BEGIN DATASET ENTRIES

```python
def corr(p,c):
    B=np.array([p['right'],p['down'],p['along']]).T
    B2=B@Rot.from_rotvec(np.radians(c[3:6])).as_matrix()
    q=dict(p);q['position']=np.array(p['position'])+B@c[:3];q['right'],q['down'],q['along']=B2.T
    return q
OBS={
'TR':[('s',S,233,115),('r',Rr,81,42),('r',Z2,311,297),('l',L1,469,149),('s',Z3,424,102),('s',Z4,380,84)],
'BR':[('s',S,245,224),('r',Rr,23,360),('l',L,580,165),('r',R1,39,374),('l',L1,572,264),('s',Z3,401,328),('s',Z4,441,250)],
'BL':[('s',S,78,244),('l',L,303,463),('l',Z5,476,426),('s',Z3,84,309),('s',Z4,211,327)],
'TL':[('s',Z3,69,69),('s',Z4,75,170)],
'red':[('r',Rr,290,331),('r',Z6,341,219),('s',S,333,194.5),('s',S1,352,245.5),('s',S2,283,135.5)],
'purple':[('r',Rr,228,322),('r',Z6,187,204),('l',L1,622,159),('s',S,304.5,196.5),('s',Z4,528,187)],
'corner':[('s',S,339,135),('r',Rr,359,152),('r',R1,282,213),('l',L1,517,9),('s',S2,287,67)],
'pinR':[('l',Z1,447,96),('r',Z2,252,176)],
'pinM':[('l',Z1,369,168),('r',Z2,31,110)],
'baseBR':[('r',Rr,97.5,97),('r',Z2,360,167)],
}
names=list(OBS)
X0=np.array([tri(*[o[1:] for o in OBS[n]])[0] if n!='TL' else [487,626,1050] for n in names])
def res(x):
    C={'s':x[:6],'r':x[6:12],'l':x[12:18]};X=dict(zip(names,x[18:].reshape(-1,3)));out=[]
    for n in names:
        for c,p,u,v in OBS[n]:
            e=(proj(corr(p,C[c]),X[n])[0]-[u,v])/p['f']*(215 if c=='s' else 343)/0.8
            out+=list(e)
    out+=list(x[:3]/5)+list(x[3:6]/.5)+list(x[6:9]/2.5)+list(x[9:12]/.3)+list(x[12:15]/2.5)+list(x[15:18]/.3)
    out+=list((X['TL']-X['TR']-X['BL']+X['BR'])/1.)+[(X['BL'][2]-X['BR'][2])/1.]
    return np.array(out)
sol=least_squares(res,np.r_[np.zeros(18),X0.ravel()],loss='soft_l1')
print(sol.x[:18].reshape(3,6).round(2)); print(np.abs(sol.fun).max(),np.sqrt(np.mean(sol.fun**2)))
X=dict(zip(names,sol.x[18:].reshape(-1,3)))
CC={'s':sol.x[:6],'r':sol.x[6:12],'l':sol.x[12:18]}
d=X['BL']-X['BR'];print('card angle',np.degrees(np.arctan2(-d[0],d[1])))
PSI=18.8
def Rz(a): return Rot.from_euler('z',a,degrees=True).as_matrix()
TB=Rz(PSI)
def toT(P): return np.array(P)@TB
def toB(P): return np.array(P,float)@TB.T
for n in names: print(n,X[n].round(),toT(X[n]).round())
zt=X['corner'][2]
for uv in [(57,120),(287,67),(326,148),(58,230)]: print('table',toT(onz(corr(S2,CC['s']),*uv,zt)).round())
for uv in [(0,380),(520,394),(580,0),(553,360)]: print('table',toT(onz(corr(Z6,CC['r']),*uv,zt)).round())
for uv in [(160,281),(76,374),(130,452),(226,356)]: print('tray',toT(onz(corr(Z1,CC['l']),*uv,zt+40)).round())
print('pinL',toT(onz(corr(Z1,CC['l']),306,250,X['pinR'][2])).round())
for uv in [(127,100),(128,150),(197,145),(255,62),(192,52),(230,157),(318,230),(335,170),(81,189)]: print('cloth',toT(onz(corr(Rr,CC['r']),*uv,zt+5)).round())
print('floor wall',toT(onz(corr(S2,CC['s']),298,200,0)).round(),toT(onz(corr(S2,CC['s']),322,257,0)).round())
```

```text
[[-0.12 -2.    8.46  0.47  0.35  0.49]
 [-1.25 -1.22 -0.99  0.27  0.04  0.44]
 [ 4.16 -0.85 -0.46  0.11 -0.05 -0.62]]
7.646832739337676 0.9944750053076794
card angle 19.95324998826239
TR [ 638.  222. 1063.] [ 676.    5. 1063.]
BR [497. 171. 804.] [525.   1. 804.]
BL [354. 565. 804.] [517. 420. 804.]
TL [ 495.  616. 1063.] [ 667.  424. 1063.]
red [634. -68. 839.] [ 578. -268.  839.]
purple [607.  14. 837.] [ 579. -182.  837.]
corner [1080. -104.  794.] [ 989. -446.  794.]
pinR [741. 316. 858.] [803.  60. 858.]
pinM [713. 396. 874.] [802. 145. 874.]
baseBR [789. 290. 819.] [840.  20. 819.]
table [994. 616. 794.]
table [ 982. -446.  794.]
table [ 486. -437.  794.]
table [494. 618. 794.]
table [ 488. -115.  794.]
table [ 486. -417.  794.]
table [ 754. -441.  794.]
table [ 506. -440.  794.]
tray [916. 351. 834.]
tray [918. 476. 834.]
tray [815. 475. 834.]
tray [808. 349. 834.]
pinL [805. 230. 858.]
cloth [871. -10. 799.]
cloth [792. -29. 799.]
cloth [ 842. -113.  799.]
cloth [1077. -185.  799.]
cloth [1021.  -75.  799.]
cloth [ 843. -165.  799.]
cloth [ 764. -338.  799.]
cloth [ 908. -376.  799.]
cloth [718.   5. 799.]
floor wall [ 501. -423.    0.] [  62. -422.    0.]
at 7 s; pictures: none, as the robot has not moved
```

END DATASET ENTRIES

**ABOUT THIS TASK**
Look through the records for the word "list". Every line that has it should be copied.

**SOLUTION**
names=list(OBS)
            out+=list(e)
    out+=list(x[:3]/5)+list(x[3:6]/.5)+list(x[6:9]/2.5)+list(x[9:12]/.3)+list(x[12:15]/2.5)+list(x[15:18]/.3)
    out+=list((X['TL']-X['TR']-X['BL']+X['BR'])/1.)+[(X['BL'][2]-X['BR'][2])/1.]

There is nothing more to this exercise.